Поэт Аристарх Беззаветный, шагавший возле нас, в высказываниях Варфоломеева, постепенно перешедшего в разговоре со мной с доверительного шепота на актерскую декламацию, наверняка уловил некий рутинный подтекст, покоробивший свободолюбивое сердце стихотворца. Уловил — и сразу же ударил по Варфоломееву из «всех стволов»:
— Вот из-за таких чинодралов русский народ жить по-человечески разучился! И ведь все понимают господа! Ему, подлецу, бразды доверили, а он, кроме «не пущать!», ни одной заповеди не соблюдает, к звоночку, крысолов, прислушивается. Такая вот моль и мне кислород перекрыла, не печатала меня тридцать лет! Покуда я сам на себя стал непохожим. В шизофреника превратился! Со мной еще куда ни шло — можно сказать, подфартило: по пьянке далеко заплыл, на звезды засмотрелся. А то пришлось бы руки на себя накладывать, как некоторым… Да тебе знаешь где место?! — взмахнул растревоженный Аристарх рукавом поэтической блузки, разрисованной винными пятнами под абстрактное полотно. — В этой вот шеренге беспросветной, где гитлеры да Сталины топают! Среди убийц и мучителей рода человеческого! А не возле нас! Глаза бы на тебя не смотрели, на породу твою корыстную!
— Мое место там, куда меня поставили, определили. Свыше. Еще неизвестно, в ком из нас двоих больше убийственной силы заложено, в вас или во мне. Вы, любезный, своими сочинениями наверняка только смущали, беспокоили людей, вселяли в них смуту и напрасную тревогу. Работать на производство не шли, конкретной пользы не приносили обществу. А я, случалось, утешал, успокаивал, сулил посетителям лучшую долю! А кое-кому даже ордера на отдельную квартиру вручал, характерно!
— Во-во! Благодетель нашелся. Вручает ордер или орден и наверняка думает: ах какой я щедрый! Какой хороший! А то, что ордер этот или орден — благо общественное, не его личное, — забывает напрочь! Вручатель…
— Ну, зачем же столь непримиримо? — пытаюсь прикинуться этаким Лукой из пьесы Горького «На Дне». — Все мы «немножко лошади», как сказал Маяковский, то есть не ангелы, не овечки. Наверняка у товарища Варфоломеева немало добрых дел за плечами, — урезониваю я стихотворца.
— А мне плевать на его добрые дела! Это из-за таких, как он, я выдающимся поэтом не стал! Могу я наконец-то хотя бы на том свете послать его к едрене Матрене?! Не мысленно, а как Маяковский — во весь голос?!
— Можете, — неожиданно соглашается Варфоломеев. — Только ведь поэтами не становятся, а рождаются.

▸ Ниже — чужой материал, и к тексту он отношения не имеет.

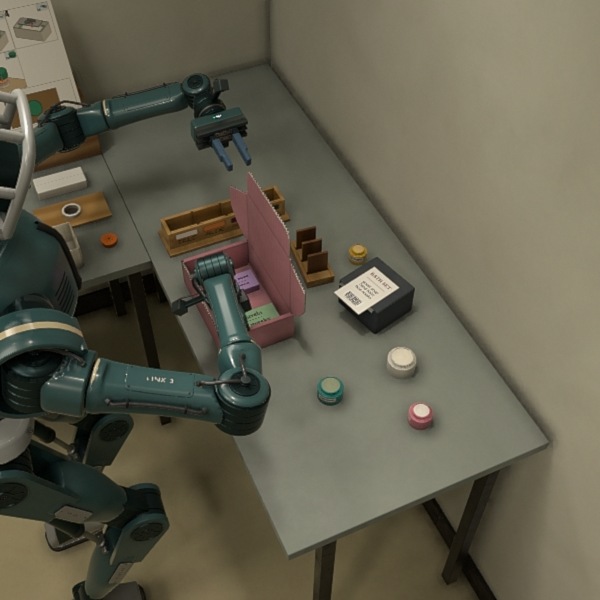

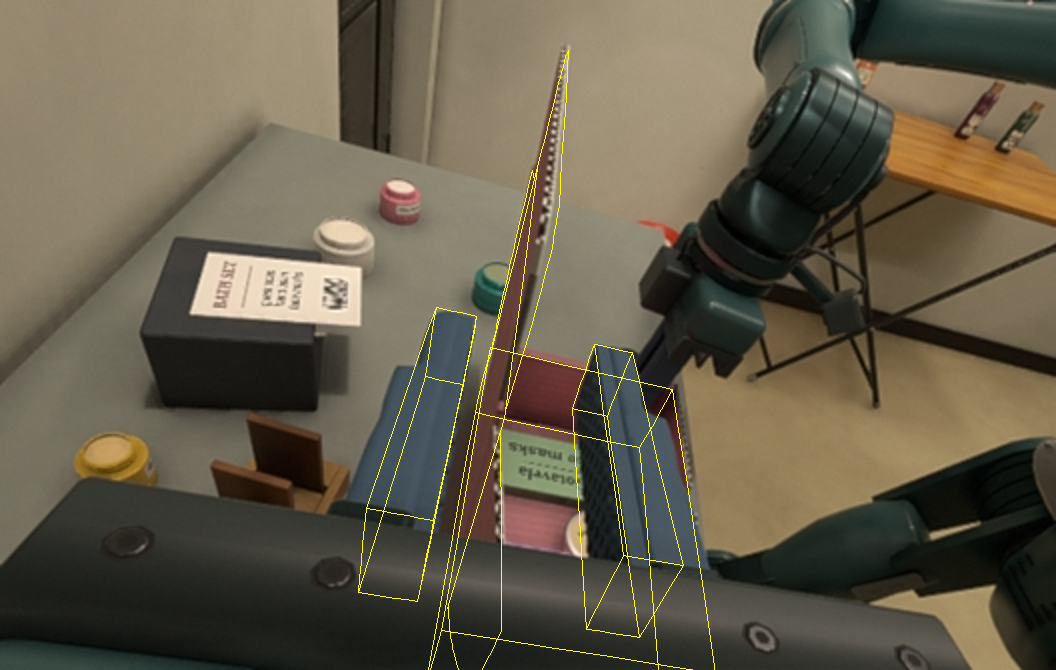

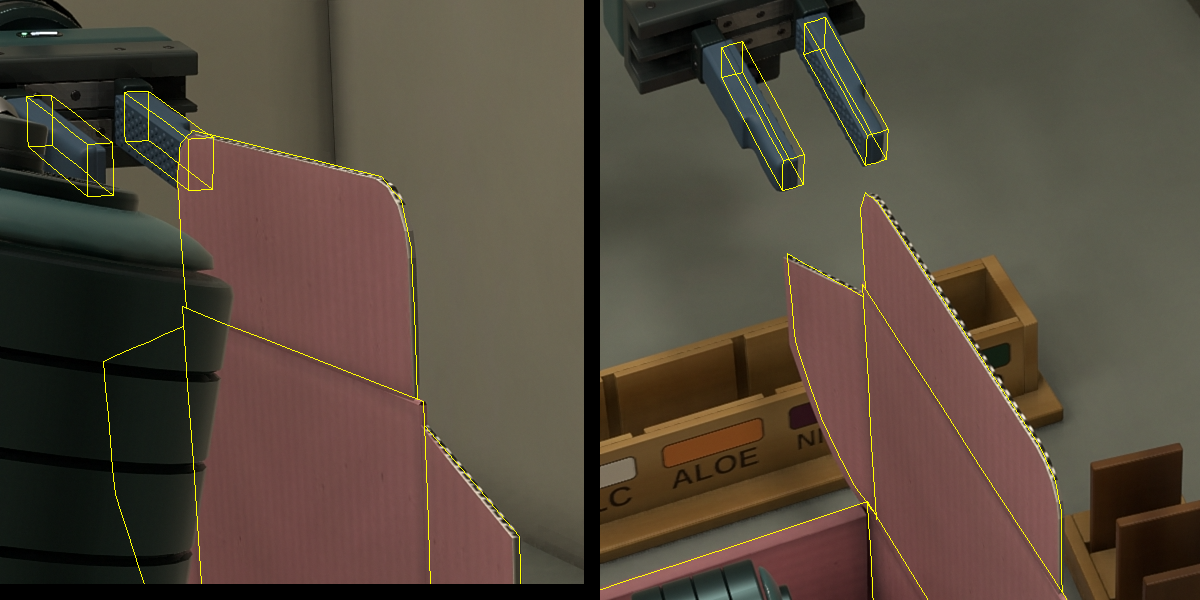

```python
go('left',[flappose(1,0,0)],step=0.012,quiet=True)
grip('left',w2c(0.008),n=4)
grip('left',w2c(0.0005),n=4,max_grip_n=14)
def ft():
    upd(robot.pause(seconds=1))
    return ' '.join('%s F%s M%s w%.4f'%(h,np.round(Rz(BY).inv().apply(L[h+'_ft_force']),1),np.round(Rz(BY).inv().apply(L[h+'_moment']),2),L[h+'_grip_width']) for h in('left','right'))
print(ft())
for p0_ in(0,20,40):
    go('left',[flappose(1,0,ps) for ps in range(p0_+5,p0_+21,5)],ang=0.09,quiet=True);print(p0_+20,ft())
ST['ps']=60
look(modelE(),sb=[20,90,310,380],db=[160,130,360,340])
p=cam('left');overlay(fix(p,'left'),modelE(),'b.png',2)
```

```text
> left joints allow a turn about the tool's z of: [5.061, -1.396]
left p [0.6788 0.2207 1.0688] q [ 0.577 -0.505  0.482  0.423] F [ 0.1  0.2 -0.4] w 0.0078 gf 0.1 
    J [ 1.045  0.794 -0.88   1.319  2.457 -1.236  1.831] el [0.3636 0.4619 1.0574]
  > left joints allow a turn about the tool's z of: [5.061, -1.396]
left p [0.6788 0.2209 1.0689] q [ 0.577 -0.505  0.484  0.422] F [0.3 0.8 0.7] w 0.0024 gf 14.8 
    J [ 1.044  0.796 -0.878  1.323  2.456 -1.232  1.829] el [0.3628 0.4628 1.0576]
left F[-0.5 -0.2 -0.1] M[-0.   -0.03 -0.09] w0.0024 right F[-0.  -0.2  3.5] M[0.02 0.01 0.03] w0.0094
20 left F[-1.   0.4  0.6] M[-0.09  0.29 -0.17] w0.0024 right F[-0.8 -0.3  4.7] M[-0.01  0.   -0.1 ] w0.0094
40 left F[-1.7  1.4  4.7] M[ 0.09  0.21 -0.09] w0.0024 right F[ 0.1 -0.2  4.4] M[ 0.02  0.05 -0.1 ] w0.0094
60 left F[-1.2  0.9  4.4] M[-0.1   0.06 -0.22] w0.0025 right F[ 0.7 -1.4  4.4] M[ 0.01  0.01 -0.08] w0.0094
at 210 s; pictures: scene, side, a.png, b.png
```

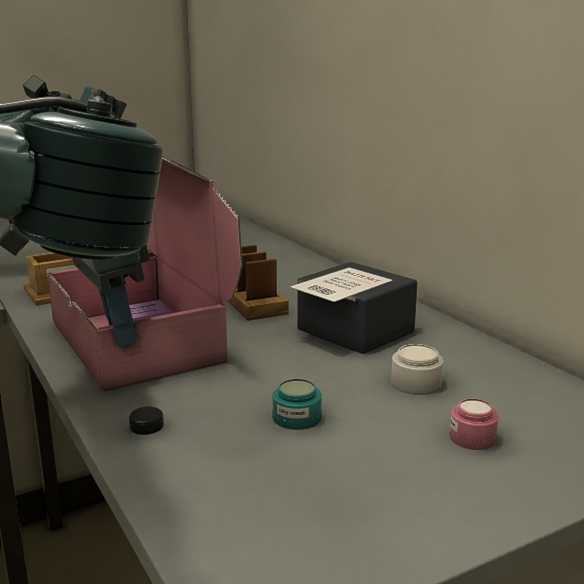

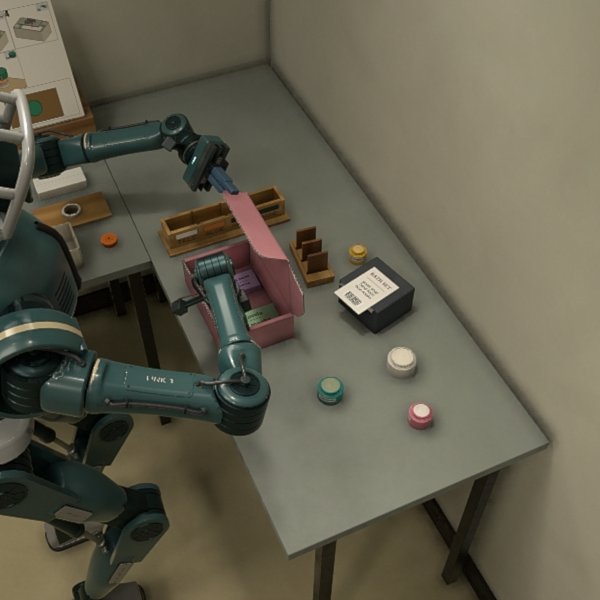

— Слыхали! — не принял довода Аристарх. — Что с того? Скажем, родился поэт, а его за ноги и об угол головой! В младенческом возрасте. Потому что бирки с обозначением жизненного призвания на нем нет.
— Что это — «бирка»? — присоединился к перебранке облепленный живностью иностранец. — Если это знак судьбы, тавро предопределения, тогда очень даже хорошо, что его нет на человеке, тем более — на младенце. Иначе еще в колыбели многих бы уничтожали. Трезвые умы. Всех мыслителей и художников, актеров и менестрелей низводили бы до минимума. Потому что они — отклонение от общественной морали.
— Во-во! — воспрял духом Беззаветный. — Общество их якобы обожает, превозносит, а на самом-то деле в лучшем случае — терпит. Далеко не всех. А терпит, как детей, зная, что непременно повзрослеют рано или поздно, в надежде на выздоровление от наивности сносит. Скажите, вот вы пятьсот лет будто бы размышляете. Не надоело? — справился Аристарх у скандинава.
— Надоело. Потому что — бесполезно. До истины додуматься нельзя. Ее можно только принять или отвергнуть. И я жду избавления от своих размышлений, потому что они — наказание мне. За мою гордыню. Как ни странно, именно они, размышления, затмили мой разум, смутили мой дух.
— И о чем же вы размышляете? Об одном и том же или — всякий раз о другом? — прицепился к «философу поневоле» Аристарх, наверняка желая продемонстрировать перед собравшимися разницу между интеллектом образца четырнадцатого столетия и своим, новейшей, двадцатого века, конструкции. — Небось проклятые вопросы одолели: кто виноват, что делать, куда идем, зачем стараемся, если подохнем, где выход? И т. д. и т. п.?
— О добре и зле размышляю. О боге и дьяволе. О жизни и смерти. О любви и ненависти. Вездесущей симметрией понятий и поступков одержим.
— И к какому же выводу пришли, после того как очутились здесь, на дороге? Ну, хотя бы в отношении жизни и смерти? Что скажете теперь? Есть смерть? Как философская категория? Или она всего лишь химический процесс, реакция разложения, переход энергии из одного вида в другой?